Le retour des ‘valeurs’ : un empêchement de penser ? Par Jean-Marie Barbier
" ... les valeurs fonderaient nos actes. Or cette relation de causalité caractéristique de la culture occidentale peut n’être qu’un avatar du robuste paradigme hiérarchisant discours, pensée et action. Aucun fait ne permet de valider ce qui n’est peut-être qu’une croyance ; pas plus que les savoirs ne « s’appliquent » dans les actions, les valeurs ne sont probablement « mises en œuvre » dans les actes. Par contre, les valeurs sont souvent associées aux actes : elles constituent des référents pour les activités de pensée sur ces actes, ou des références pour les activités de communication. Ces phénomènes sont subjectifs/sociaux : ce sont les sujets, individuels et collectifs, qui se représentent à eux-mêmes et à autrui leurs référents et leurs références comme étant ce qui détermine leurs actes. Perpétuer ce paradigme peut avoir des conséquences sociales. Confrontée à des problèmes de violence endogène, la ‘société’ les interprète souvent comme des carences de ‘transmission’ de valeurs dans la famille ou à l’école. Parler d’éthique et substituer cette dernière à la traditionnelle morale ne change rien à l’affaire : se référer à l’éthique ne fait que renforcer les phénomènes d’injonction de valeurs sociales en les subjectivant. Les rapports entre action, intention et justifications ne sont pas forcément des rapports de causalité linéaire, mais probablement des rapports de transformation solidaire. La célèbre formule de Spinoza “ ce n’est parce que nous jugeons qu’une chose est bonne que nous la désirons, mais c’est parce que nous la désirons que nous la jugeons bonne” introduit l’idée de cette transformation solidaire des intentions, des actions, des jugements et des justifications. Dans ces conditions de n’est pas un hasard si le fondateur de Médecins sans frontières (MSF) R.Brauman , parle de la conviction qu’il s’est « forgée au cours des années passées à MSF, que l’invocation éthique permet de ne pas penser » ... "
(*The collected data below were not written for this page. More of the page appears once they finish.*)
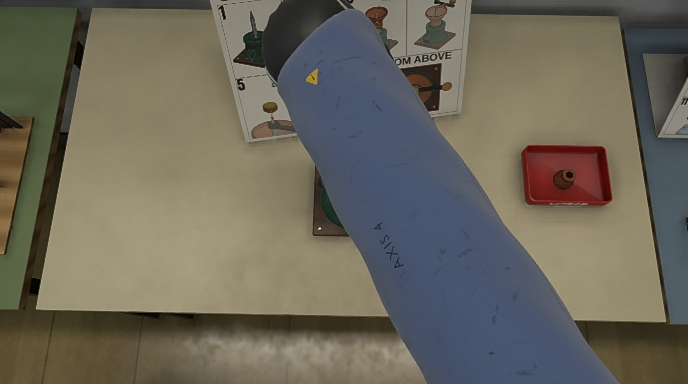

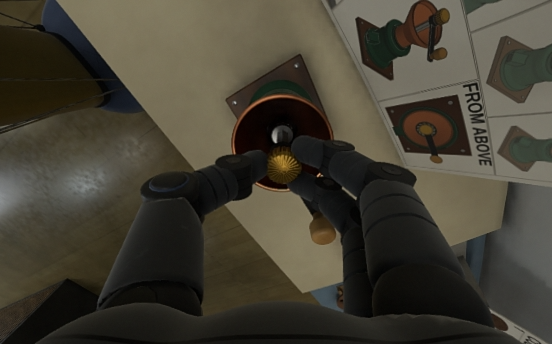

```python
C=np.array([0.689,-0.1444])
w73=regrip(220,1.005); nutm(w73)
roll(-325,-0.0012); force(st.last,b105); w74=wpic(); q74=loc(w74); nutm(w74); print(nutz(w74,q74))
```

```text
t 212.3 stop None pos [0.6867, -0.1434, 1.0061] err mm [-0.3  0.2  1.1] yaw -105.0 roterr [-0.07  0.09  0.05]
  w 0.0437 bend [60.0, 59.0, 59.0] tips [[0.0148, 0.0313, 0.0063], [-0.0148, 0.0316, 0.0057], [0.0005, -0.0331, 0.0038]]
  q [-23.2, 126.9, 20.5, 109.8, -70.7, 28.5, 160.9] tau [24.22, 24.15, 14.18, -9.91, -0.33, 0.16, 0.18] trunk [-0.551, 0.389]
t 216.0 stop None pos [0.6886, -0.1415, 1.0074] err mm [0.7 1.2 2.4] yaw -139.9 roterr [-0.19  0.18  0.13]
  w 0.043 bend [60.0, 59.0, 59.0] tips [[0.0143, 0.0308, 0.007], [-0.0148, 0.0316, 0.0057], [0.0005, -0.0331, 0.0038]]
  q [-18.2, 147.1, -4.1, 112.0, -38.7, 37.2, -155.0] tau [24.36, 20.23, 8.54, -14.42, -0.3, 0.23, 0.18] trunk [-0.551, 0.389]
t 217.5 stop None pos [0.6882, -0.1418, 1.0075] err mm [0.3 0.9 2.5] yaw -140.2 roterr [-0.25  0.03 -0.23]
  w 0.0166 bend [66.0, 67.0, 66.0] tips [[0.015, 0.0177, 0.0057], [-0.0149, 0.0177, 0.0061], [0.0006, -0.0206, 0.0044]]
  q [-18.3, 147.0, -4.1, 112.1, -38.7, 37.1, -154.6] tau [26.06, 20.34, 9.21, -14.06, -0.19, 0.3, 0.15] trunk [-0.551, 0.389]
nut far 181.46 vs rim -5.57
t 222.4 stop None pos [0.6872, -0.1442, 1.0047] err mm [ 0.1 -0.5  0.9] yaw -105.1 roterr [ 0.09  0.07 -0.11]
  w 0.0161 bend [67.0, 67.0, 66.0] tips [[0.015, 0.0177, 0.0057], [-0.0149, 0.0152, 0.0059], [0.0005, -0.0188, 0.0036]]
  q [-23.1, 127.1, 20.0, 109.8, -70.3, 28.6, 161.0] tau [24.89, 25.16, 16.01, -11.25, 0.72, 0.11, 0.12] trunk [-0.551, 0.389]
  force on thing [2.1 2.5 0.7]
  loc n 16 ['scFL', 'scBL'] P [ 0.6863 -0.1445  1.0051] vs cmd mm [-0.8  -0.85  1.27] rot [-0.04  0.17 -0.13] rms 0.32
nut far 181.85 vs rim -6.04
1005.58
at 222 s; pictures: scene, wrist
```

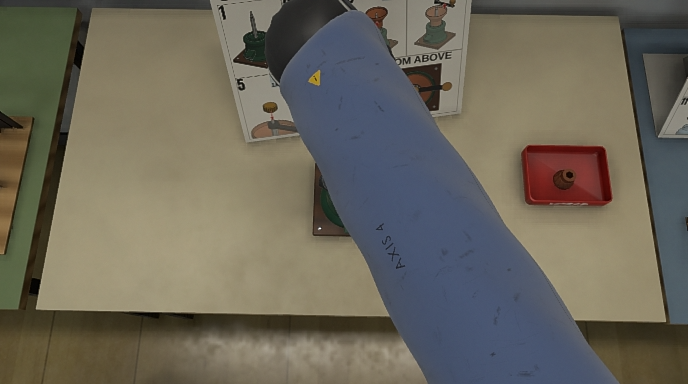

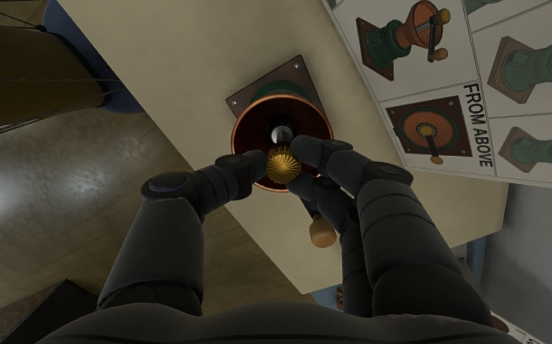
« On ne peut pas à propos des valeurs, et surtout compte-tenu du présent sujet sur leur universalité, ne pas évoquer ce qu’il est convenu d’appeler depuis le XXème siècle « la crise des valeurs ».
Car le soupçon désormais posé sur leur prétendue universalité est en lien direct avec celle-ci. La crise des valeurs à laquelle nous nous référons souvent est une crise qui s’explique à partir de plusieurs facteurs différents et complémentaires.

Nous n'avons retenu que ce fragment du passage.